Un futuro sin jóvenes

La historia de la cocina suele manejarse más allá de los fogones, siguiendo un ciclo en el que a menudo pesa más un acontecimiento externo que un gesto realizado en la propia cocina. El efecto mariposa también motiva cambios en la trayectoria, el sabor y el contenido de un bocado, un plato o una generación de cocineros.

El movimiento de un volquete cargado de arena en una pista de Huanta puede tener un efecto devastador para la gastronomía peruana mucho mas allá de la tragedia que significa, en sí misma, la muerte de cuatro profesionales de la cocina. De un solo golpe perdimos tres formas diferentes de afrontar el hecho culinario: el compromiso de María Huamaní con la recuperación y la puesta en valor del recetario tradicional, la sutil búsqueda de la perfección que rezumaba todo el proyecto vital que Ivan Kisik intentaba trasladar a su propio negocio y la mirada joven, desenfadada, atrevida y traviesa diseñada al alimón por Lorena Valdivia y Jason Nanka.

Ninguna pérdida puede ser comparable a otra, porque todas tienen consecuencias diferentes. Me estremece pensar que con Lorena y Jason se esfuma parte del futuro de la cocina peruana; para empezar, una forma de entender la cocina sin ataduras ni deudas con el pasado. Aparecieron cuando nuestra gastronomía estaba más necesitada de alguien capaz de cumplir el papel que se espera de los jóvenes: voluntad transgresora, decisión de enfrentarse al pasado para trastocarlo, búsqueda de una cocina sin complejos… una quimera capaz de engancharse a los sabores del Perú para transformarlos y llevarlos directamente al tiempo que les está tocando vivir. Ellos entendieron, como todavía no ha hecho ningún otro profesional de su generación, que un plato nunca puede ser prisionero del tiempo en que nació, sino hijo del momento en el que vive o que la cocina es una disciplina viva y dinámica que avanza, fundamentalmente, a golpe de rebeldía.

Su carta vivía en el desafío: un cebiche con trocitos de sandía pasados por la plancha, tan logrado como sorprendente y llamativo, un cóctel de langostinos prácticamente crudos y sin pasar por las manos de esos matarifes que los rajan de punta a punta para convertirlos en un bocado seco y carente de sentido, un sanguche de alpaca tonnata capaz de dignificar una carne que hasta ese momento se me antojaba indomesticable, unas fajitas de quinua negra o un emocionante arroz con pato dotado de todo lo necesario para levantar ampollas entre los especialistas, tal vez por su facilidad para conseguir, precisamente, lo que quienes más los criticaban nunca han sido capaces de lograr: un pato jugoso, tierno, sabroso y suculento. Había de todo en el ideario culinario de esta pareja –una búsqueda incesante, inconformismo, un aprendizaje constante…- pero sobre todo mostraba una lección de vida: los jóvenes están llamados a cambiar el mundo.

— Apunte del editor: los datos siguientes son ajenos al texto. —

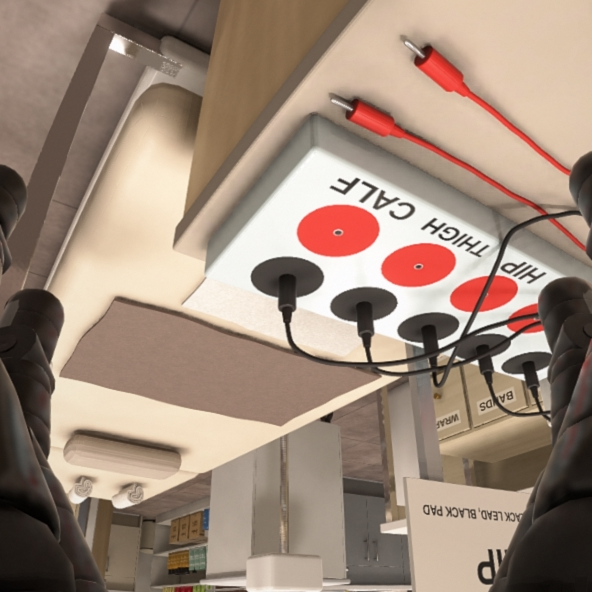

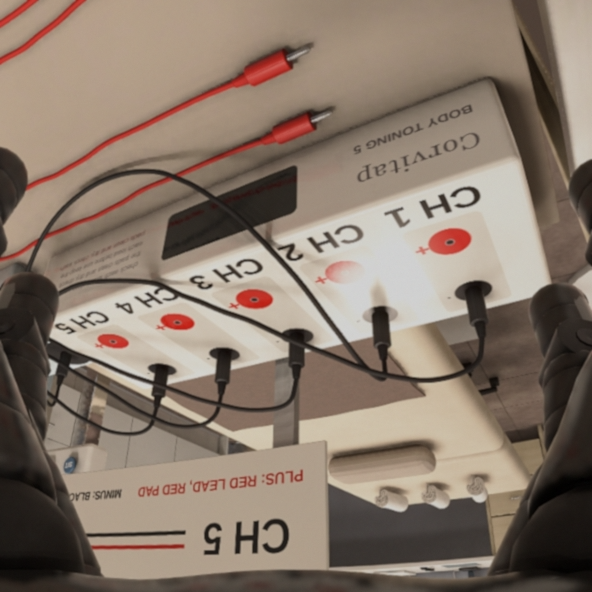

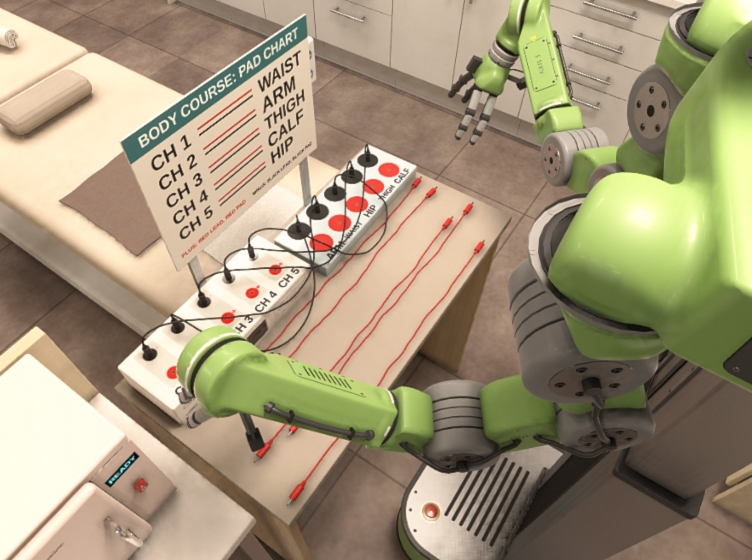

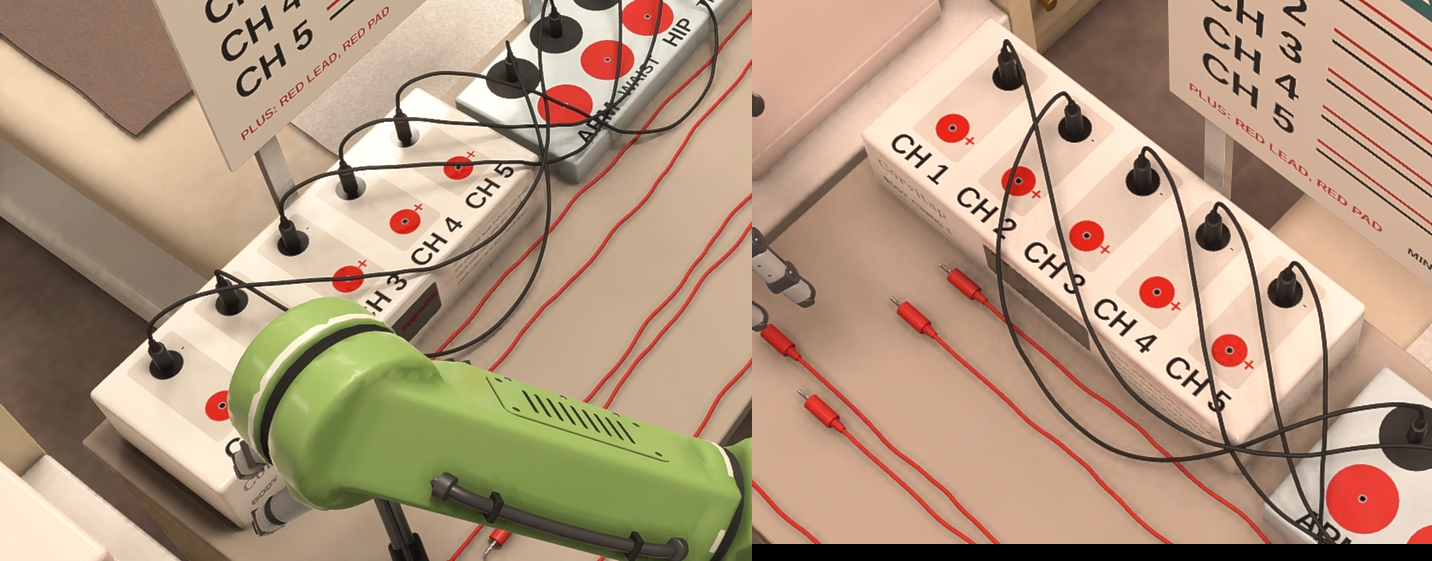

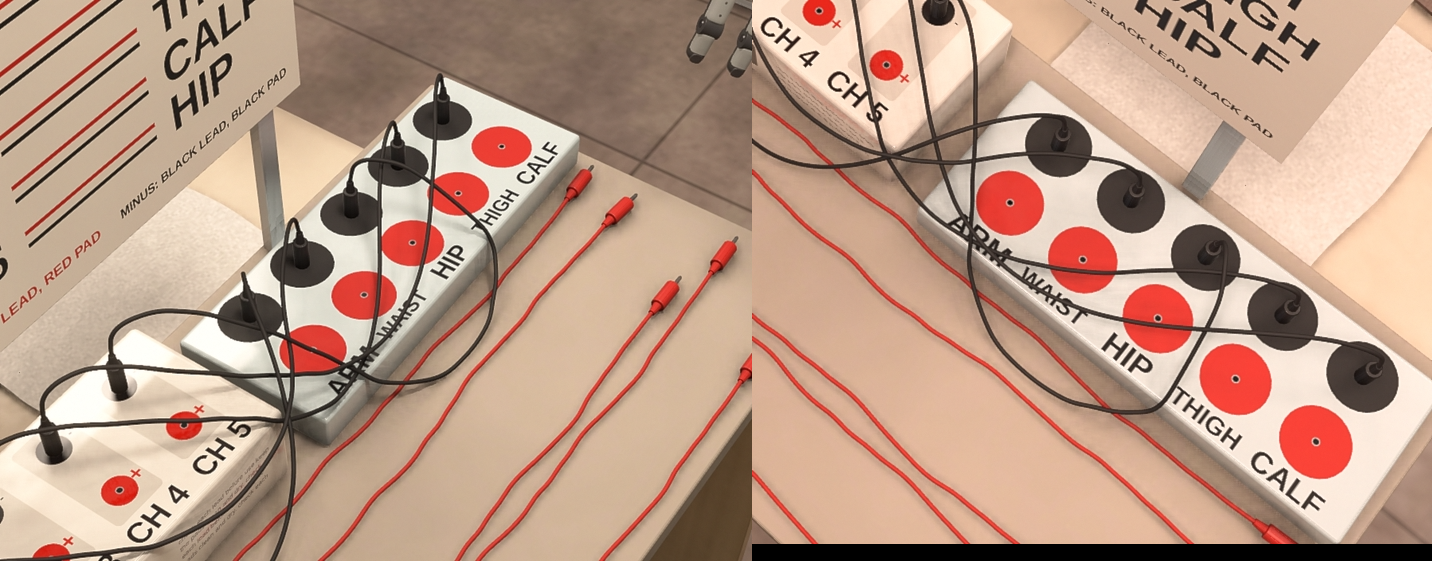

No veo jóvenes dispuestos a afrontar ese reto vital, o al menos no los encuentro preparados para afrontarlo. Los pocos cocineros de su generación que han llegado a liderar sus cocinas parecen haber nacido viejos, más pendientes del pasado que de encarar el futuro. Encuentro demasiados jóvenes sin curiosidad en la gastronomía peruana, profesionales que no viajan a conocer cocinas ni siquiera en su propia ciudad, estudiantes que limitan su formación a un título en una escuela de prestigio pero ni sueñan con aprender de los mejores ni pasan el día imaginando sabores imposibles.

Una cocina sin jóvenes pierde su capacidad para alimentarse de la curiosidad, la fantasía, la irreverencia y el compromiso y se convierte en una cocina en peligro de muerte.